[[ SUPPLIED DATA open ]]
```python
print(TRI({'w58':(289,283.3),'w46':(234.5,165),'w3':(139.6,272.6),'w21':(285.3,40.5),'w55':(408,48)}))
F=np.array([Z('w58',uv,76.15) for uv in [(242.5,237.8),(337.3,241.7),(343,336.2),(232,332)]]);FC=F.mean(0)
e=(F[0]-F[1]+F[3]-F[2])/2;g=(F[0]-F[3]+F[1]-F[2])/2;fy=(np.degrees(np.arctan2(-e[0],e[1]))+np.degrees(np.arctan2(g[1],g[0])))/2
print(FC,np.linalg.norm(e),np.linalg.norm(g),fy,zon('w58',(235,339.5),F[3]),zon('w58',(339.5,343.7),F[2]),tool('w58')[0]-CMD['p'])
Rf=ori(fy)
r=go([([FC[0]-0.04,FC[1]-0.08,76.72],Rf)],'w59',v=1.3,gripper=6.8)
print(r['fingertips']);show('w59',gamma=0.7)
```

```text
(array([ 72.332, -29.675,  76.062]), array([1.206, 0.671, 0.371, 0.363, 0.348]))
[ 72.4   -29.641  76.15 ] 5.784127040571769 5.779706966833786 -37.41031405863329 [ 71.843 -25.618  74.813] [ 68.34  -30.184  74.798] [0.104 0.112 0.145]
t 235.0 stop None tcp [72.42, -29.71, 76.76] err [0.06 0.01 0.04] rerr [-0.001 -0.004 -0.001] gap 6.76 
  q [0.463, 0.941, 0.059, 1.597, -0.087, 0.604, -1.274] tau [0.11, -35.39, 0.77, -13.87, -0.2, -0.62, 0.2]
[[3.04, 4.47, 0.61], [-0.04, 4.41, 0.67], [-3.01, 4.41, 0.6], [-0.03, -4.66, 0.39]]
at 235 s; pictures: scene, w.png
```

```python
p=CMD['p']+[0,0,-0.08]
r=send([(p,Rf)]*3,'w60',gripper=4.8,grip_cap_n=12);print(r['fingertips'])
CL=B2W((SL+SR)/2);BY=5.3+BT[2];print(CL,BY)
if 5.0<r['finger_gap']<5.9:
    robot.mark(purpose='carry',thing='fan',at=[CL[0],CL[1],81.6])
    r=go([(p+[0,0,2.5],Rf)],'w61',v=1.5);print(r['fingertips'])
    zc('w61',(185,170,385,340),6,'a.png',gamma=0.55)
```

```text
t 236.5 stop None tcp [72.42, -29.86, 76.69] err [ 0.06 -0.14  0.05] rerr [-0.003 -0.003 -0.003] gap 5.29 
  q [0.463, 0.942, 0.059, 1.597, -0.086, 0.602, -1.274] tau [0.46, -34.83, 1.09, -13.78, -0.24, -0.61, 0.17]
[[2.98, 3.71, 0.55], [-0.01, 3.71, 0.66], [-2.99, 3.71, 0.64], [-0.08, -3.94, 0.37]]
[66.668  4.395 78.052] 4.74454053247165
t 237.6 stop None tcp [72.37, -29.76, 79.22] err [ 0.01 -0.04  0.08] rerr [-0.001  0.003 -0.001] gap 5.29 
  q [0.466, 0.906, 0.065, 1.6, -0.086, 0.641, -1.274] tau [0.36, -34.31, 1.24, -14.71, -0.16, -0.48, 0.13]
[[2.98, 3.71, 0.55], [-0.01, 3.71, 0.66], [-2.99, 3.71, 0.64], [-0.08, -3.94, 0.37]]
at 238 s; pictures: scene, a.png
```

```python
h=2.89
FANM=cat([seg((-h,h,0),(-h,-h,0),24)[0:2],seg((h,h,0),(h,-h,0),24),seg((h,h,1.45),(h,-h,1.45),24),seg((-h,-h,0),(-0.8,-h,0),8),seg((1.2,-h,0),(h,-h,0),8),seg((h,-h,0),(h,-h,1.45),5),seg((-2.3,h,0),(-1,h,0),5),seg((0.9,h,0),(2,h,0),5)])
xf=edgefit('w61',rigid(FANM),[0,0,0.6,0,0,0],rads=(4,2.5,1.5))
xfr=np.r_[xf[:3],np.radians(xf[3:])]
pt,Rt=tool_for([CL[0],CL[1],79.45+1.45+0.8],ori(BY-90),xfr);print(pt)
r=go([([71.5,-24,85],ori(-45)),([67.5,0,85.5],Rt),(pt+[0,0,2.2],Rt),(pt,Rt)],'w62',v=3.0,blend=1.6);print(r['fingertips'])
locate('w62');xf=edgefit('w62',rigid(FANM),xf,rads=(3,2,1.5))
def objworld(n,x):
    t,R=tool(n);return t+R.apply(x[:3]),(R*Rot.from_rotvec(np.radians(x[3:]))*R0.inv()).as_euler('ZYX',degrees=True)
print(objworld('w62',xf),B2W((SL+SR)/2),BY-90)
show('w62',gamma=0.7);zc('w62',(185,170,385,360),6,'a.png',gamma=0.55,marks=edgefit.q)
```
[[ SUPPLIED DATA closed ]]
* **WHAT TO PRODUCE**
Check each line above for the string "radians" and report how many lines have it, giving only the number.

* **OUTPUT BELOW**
2